Dr Ewald Fabian (4 November 1885, in Berlin – 17 February 1944, in New York City) was a German dentist who worked in Berlin in the 1930s. He was the editor of Der Sozialistische Arzt (The Socialist Doctor), organiser of Verbandes sozialistischer Aerzte in Deutschland and the Secretary of the International Socialist Medical Association.

== Biography ==
Originally a member of the Democratic Union, Fabian became a member of the Social Democratic Party in 1912.

In 1914, when war broke out, he was arrested by an Italian ship in Marseille as an enemy alien with military service while on a Mediterranean voyage. Until 1918 he was interned as a civilian prisoner in Carcassonne and Ajaccio and was then exchanged for illness in Switzerland. There he joined the anti-war movement. In 1919 he returned to Berlin, where he became a member of Spartacists, the USPD and the KPD. In 1926 he was expelled from the KPD. Later he joined the KPD-O. On November 23, 1931 he resigned as a founding member of the SAP at. From 1925 to 1933 he was secretary of the Association of Socialist Doctors and editor of the journal The Socialist Doctor.

After the Nazi seizure of power, Fabian was listed as an enemy of the state and arrested. He was set free with a bail from his sister and moved to Prague. With the Germany invasion of Czechoslovakia, Fabian fled to Paris, and eventually New York, where he lived until his death in 1944.

== Works and legacy ==
He is credited by Charles Brook with inspiring the formation of the Socialist Medical Association (later the Socialist Health Association) which played a prominent part in establishing the British National Health Service.
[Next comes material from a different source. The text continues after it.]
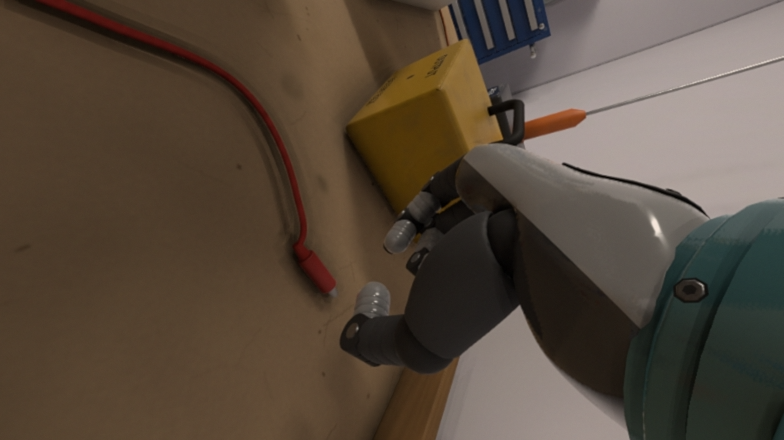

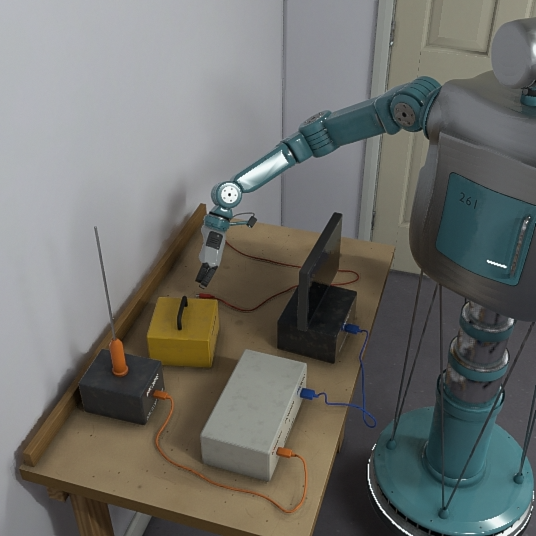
He corresponded with and eventually met Dr Brook in 1930. Brook explains that Fabian was a man of heavy build and when he got in his fragile car, which was contemptuously referred to by his friends as “The Dung Cart,” the front passenger seat collapsed. The SMA later helped him by securing his release from a French internment camp at the beginning of the Second World War.